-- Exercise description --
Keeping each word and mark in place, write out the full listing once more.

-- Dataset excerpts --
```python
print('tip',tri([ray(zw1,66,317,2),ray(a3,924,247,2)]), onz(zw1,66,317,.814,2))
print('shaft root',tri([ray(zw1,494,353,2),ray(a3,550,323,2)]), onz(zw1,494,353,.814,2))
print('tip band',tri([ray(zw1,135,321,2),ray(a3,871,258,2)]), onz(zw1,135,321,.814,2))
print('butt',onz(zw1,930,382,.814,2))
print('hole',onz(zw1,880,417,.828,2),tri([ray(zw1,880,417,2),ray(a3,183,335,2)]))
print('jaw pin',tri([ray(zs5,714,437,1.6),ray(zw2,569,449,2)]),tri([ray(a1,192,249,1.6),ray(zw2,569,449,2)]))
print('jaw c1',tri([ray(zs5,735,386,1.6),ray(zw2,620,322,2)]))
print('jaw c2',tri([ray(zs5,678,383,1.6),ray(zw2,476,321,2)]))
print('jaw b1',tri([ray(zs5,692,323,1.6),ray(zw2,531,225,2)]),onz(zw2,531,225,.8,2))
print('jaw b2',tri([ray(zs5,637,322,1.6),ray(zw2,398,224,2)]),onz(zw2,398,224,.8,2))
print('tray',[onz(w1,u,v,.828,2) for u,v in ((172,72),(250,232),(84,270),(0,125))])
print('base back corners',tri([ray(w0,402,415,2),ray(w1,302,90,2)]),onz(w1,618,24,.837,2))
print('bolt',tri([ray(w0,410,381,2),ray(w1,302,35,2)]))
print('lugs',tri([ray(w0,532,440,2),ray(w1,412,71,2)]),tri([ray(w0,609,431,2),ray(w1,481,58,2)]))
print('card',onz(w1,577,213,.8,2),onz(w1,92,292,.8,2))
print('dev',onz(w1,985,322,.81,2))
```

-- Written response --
```python
print('tip',tri([ray(zw1,66,317,2),ray(a3,924,247,2)]), onz(zw1,66,317,.814,2))
print('shaft root',tri([ray(zw1,494,353,2),ray(a3,550,323,2)]), onz(zw1,494,353,.814,2))
print('tip band',tri([ray(zw1,135,321,2),ray(a3,871,258,2)]), onz(zw1,135,321,.814,2))
print('butt',onz(zw1,930,382,.814,2))
print('hole',onz(zw1,880,417,.828,2),tri([ray(zw1,880,417,2),ray(a3,183,335,2)]))
print('jaw pin',tri([ray(zs5,714,437,1.6),ray(zw2,569,449,2)]),tri([ray(a1,192,249,1.6),ray(zw2,569,449,2)]))
print('jaw c1',tri([ray(zs5,735,386,1.6),ray(zw2,620,322,2)]))
print('jaw c2',tri([ray(zs5,678,383,1.6),ray(zw2,476,321,2)]))
print('jaw b1',tri([ray(zs5,692,323,1.6),ray(zw2,531,225,2)]),onz(zw2,531,225,.8,2))
print('jaw b2',tri([ray(zs5,637,322,1.6),ray(zw2,398,224,2)]),onz(zw2,398,224,.8,2))
print('tray',[onz(w1,u,v,.828,2) for u,v in ((172,72),(250,232),(84,270),(0,125))])
print('base back corners',tri([ray(w0,402,415,2),ray(w1,302,90,2)]),onz(w1,618,24,.837,2))
print('bolt',tri([ray(w0,410,381,2),ray(w1,302,35,2)]))
print('lugs',tri([ray(w0,532,440,2),ray(w1,412,71,2)]),tri([ray(w0,609,431,2),ray(w1,481,58,2)]))
print('card',onz(w1,577,213,.8,2),onz(w1,92,292,.8,2))
print('dev',onz(w1,985,322,.81,2))
```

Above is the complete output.